I speak as a small business owner who has considered hiring employees in the past, but has found it too unprofitable to go down that road because of state regulations and minimum wages.
My thoughts:
1. If employees got paid in the amount they deserve there would be no incentive for business owners to employ them. The point is to make a profit off of their labor. There are benefits of stability and security with this arrangement but clear limitations. Once an employee becomes skilled enough and more profitable to the employer, they have more chips to bargain with. Raises or even working independently as a contractor become options. Unskilled or less profitable workers do not have these bargaining chips.

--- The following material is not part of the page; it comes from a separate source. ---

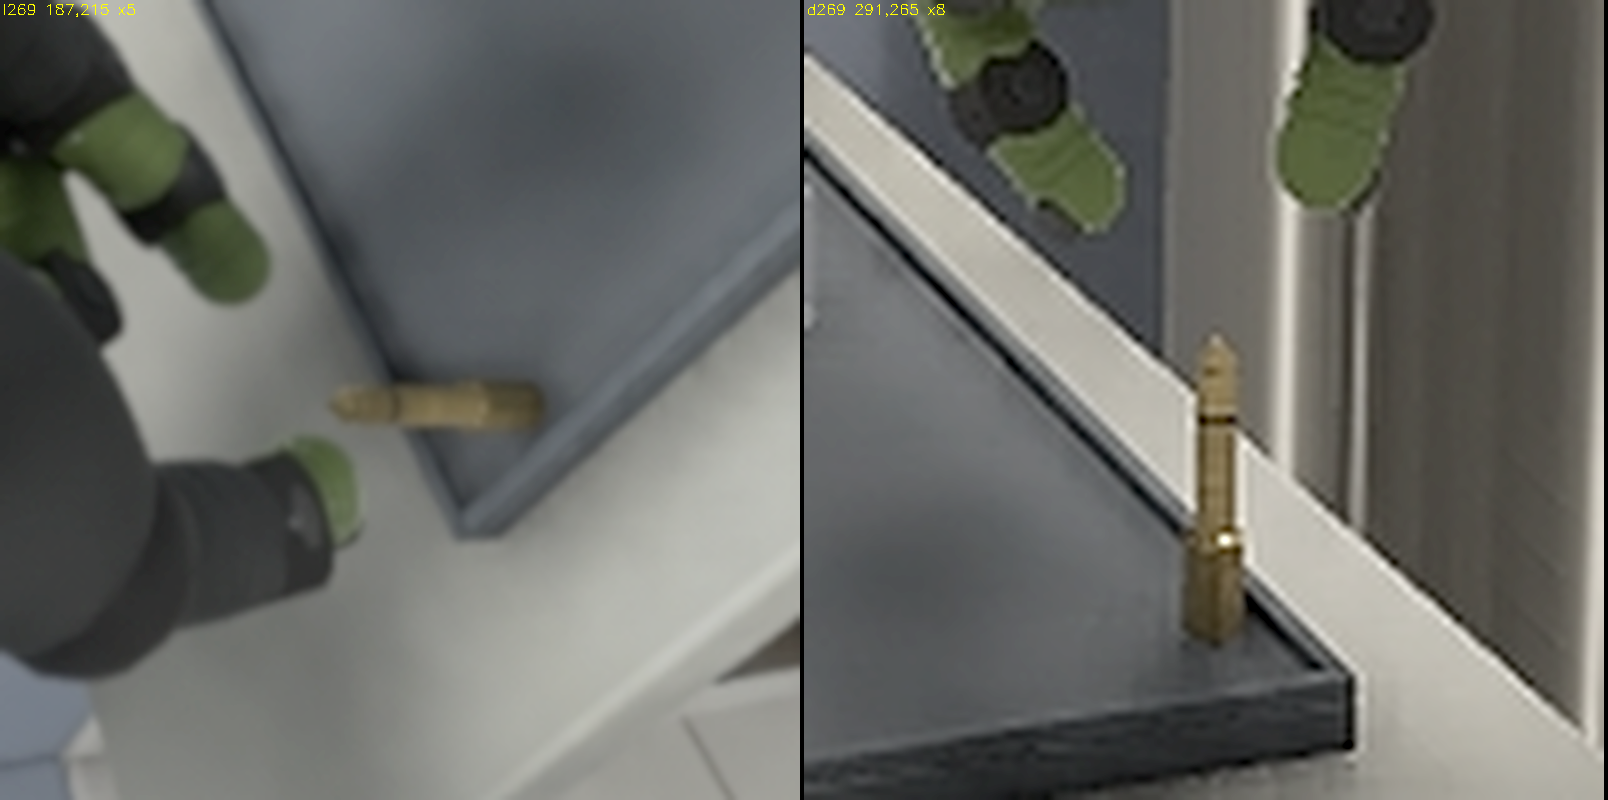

2. The only companies that are able to pay $15/hour for low skilled workers, as well as keep up with the slew of regulations that come with having employees, without raising prices substantially are the mega corporations with billions of $ and government employers who have access to tax revenue and $ printing presses. Small local businesses will get smaller and big corps will become stronger. We are already seeing this trend in the economy, mandating a raise in the minimum wage will make it worse.
3. $15/hour is an attractive amount for a higher class of worker. The poor, unskilled labor will find themselves out of work permanently as clean-cut collage graduates swoop in and gobble of these base level jobs.

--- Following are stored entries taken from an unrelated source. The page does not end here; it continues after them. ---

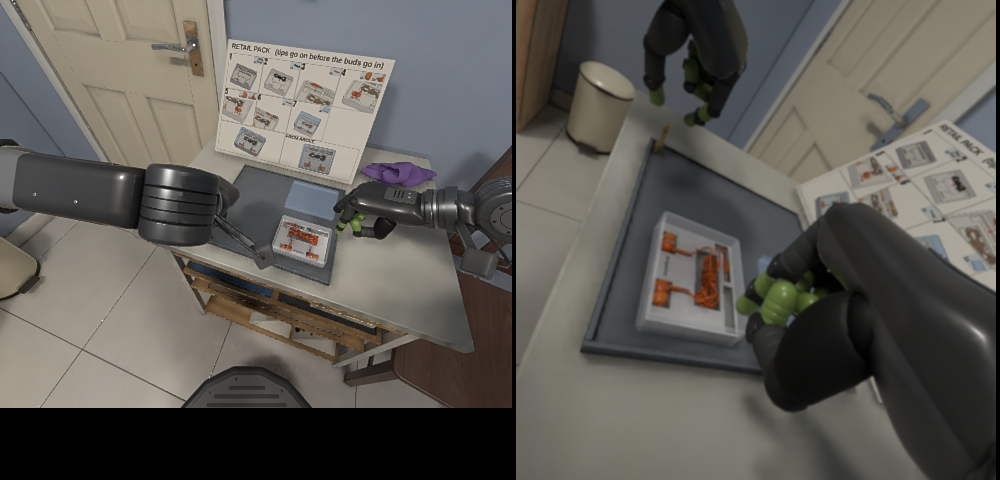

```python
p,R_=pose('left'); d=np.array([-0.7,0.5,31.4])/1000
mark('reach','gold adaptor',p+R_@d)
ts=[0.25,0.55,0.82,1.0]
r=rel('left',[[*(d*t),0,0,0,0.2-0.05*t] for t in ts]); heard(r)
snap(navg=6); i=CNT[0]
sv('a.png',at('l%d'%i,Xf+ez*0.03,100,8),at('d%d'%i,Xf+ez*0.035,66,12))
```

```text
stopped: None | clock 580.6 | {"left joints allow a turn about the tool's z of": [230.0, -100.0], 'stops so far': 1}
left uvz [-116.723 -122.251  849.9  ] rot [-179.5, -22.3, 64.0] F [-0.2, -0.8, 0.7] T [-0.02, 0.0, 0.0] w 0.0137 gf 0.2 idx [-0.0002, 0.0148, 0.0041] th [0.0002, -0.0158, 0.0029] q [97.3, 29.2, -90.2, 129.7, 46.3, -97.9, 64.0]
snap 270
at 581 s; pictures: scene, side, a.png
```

4. A businesswoman (or man) will NEVER take a cut from her profits weather by regulation or tax increase. She will only see them as production costs and roll them into the prices for the service or product. The end results WILL BE higher prices for everything and for everyone.

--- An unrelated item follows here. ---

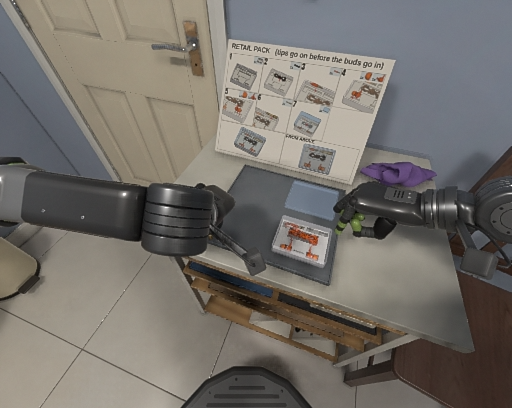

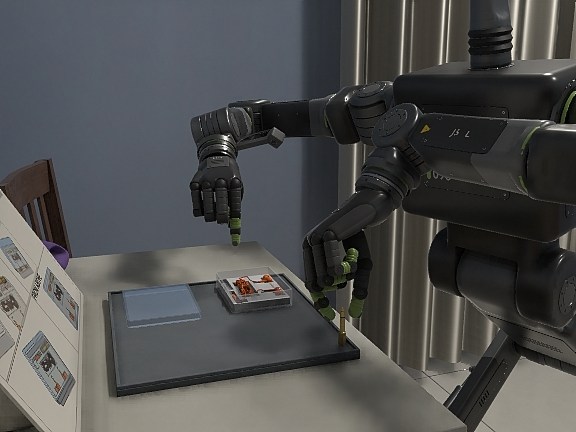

I'm not saying these are fair outcomes -I believe there is clearly an economic imbalance that needs to be addressed*, but from my perspective as a small business owner, higher prices, less jobs, poorer poor seem to be the direct consequences of a universal minimum wage. On the surface it seems it would set things right, but as I've pointed out it will make these problems worse.
I do have a few ideas for solutions. If we want the opposite result: lower prices, more jobs, wealthier poor, I suggest we do the opposite. No minimum wage, less burdensome regulation, lower corporate taxes...Sounds like conservative rhetoric, so I'm going to take it to another place...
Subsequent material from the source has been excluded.